Wednesday, November 13, 2013
Our Trip To Burgundy - October 2013
The village, like many others in the Burgundy area, had a traditional square in the center of town with its fountain and sidewalk seating for people to relax in and just get intoxicated by the views. Mountains in the background surrounded the village that dated back centuries. Around the square were old stone buildings, many being owned by the larger Domains in the area. Unlike the States where you need to go winery hopping in your car, here these Domains had their own tasting rooms where you could easily visit 4 or 5 all within a hundred yards of each other. There were many many more outside of town and a quick bicycle ride would get you to those.
The wineries in Burgundy take great pride in their not being like Bordeaux, their neighbor to the west. Bordeaux has succumbed to the global market, changing the labels on the bottles to meet international demands, but Burgundy has held back and kept the Village Name as being the dominant identification on the label with no mention of the grape variety.
We were invited to a private tasting in one of the town's wineries. The winemaker led us down to the cellar on steps and doorways intended for much shorter people. The cellar was really 2 floors underground, lined with bottles covered by dust that was years' old. He gave us each a glass that resembled a brandy sniffer, and poured a small amount of white wine for us to do our swirling and tasting. We asked what it was and he replied Santenay. He poured us another sample, and once again he said it was Santenay, but it tasted different.
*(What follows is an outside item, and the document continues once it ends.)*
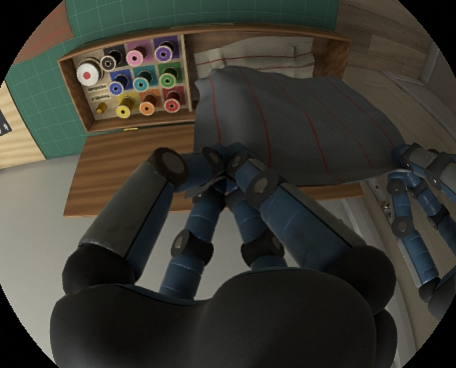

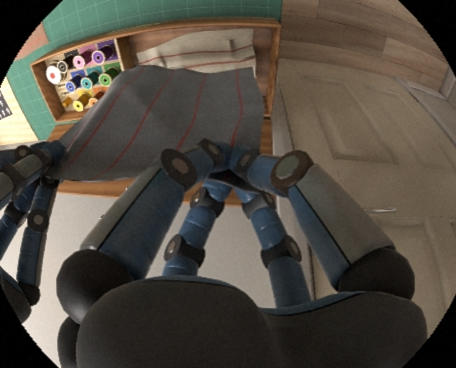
For a third time we went through the process, and for a third time we were told it was a Santenay. This is when we were awakened by what was happening in regards to the identification. You see, in Burgundy there are predominantly only 2 types of grapes grown.....Chardonnay and Pinot Noir. So all of the white wine we had just tasted was Chardonnay, and we "should have known this". But the wines were from different parts of the vineyard, and different years. He repeated the process for the red wine, which of course was all Pinot Noir. And of course, we left with a bottle of his delicious wine.
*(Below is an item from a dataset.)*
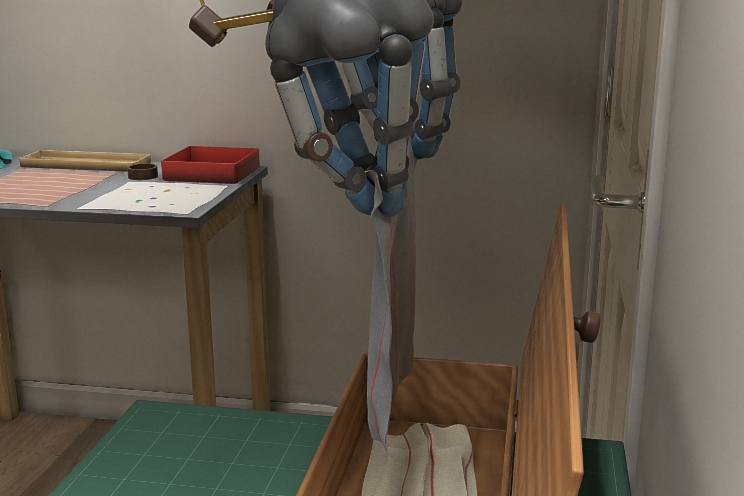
Whenever we visited a village, we made it a point to check out the visitor's bureau. These seemed to be the only places that had WiFi so we could catch up on the doings back home....the Government shutdown was of particular interest because they were holding up our Winery License, the Red Sox were in the playoffs, and I was expecting my cows to start having calves. Also, regardless of what you've heard, once you get in these back villages there were very few people who could speak English, so finding someone who could explain the layout of the land was welcoming.
There is a lot more about the trip that I'll cover in another blog, because on this trip we celebrated our 40th anniversary in a boat while cruising the canals north of Lyon and south of Dijon.